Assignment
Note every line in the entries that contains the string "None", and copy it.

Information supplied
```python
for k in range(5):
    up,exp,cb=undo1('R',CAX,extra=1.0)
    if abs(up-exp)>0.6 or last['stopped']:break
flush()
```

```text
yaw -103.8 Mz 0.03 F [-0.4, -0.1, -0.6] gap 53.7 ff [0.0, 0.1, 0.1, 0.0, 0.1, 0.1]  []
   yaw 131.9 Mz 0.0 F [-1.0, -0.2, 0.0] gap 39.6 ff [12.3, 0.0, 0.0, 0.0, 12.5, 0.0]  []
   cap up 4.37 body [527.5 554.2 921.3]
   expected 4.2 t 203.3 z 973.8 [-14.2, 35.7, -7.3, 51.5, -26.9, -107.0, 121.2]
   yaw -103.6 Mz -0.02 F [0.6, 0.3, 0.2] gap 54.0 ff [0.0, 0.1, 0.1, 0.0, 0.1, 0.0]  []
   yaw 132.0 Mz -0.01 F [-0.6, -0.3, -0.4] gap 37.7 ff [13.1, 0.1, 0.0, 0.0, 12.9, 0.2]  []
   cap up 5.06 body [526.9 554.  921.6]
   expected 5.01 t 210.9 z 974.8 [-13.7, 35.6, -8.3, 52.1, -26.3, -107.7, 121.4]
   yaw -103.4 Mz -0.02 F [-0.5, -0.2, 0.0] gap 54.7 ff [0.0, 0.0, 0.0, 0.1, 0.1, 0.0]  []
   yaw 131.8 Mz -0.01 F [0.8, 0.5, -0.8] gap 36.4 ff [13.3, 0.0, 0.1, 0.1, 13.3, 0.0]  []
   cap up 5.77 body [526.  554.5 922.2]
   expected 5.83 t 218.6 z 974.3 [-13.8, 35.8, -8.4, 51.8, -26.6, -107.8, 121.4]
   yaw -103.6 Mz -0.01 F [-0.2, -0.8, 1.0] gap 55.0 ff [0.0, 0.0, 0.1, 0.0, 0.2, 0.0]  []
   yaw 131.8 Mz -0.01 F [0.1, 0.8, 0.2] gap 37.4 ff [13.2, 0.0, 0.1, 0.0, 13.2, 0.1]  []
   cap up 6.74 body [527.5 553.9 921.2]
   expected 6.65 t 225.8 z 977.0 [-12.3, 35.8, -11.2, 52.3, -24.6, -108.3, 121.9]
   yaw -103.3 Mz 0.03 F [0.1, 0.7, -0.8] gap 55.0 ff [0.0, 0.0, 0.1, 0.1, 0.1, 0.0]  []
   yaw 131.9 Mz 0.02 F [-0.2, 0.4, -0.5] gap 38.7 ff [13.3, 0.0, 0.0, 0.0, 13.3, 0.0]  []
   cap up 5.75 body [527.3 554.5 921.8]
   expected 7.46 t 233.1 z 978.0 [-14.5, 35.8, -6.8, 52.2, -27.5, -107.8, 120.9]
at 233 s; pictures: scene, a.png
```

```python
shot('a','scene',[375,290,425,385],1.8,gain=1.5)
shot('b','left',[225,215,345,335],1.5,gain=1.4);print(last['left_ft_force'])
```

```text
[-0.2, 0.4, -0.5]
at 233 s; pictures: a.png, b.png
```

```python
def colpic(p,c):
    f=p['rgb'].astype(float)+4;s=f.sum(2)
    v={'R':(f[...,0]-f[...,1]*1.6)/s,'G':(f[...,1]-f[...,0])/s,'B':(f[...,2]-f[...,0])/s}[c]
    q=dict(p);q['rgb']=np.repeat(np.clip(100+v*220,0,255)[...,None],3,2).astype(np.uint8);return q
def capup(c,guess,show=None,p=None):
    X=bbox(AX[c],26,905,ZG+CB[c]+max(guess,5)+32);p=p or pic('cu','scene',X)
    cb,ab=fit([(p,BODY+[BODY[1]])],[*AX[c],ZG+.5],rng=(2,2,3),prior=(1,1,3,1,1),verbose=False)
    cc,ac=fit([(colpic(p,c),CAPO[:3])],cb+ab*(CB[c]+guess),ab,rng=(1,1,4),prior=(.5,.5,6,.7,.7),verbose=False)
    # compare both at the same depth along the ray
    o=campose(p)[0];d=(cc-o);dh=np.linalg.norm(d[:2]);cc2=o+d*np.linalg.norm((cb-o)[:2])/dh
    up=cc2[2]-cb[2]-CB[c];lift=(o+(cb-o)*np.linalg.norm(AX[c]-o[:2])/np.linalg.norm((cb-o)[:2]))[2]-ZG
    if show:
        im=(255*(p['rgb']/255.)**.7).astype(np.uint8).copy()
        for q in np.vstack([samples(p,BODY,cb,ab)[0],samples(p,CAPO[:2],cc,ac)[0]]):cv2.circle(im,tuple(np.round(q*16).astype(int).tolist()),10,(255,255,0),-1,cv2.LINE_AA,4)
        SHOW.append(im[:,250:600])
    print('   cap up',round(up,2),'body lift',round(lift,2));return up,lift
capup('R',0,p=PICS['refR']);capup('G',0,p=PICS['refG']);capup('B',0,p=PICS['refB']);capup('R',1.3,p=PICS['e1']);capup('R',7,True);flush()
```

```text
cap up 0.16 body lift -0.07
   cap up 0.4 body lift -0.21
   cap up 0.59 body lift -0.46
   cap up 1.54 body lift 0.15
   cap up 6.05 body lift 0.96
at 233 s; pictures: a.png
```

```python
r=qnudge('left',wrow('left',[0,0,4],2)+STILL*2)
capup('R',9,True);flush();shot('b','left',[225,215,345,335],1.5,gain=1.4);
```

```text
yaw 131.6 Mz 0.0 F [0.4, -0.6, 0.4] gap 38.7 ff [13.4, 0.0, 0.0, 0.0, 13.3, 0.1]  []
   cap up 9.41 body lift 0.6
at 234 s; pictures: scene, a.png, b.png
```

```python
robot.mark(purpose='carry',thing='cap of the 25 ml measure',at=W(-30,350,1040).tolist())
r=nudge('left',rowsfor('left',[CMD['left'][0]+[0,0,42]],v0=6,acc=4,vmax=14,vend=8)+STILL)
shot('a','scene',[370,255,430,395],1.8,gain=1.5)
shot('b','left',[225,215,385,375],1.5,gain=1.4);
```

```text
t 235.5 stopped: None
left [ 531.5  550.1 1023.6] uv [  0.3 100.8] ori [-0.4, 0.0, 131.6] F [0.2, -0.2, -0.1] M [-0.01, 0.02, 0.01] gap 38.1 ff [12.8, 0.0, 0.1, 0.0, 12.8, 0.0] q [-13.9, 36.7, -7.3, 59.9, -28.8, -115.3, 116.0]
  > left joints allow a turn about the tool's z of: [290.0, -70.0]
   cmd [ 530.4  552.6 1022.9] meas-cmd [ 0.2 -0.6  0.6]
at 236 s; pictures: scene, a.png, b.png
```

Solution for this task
    q=dict(p);q['rgb']=np.repeat(np.clip(100+v*220,0,255)[...,None],3,2).astype(np.uint8);return q
def capup(c,guess,show=None,p=None):
t 235.5 stopped: None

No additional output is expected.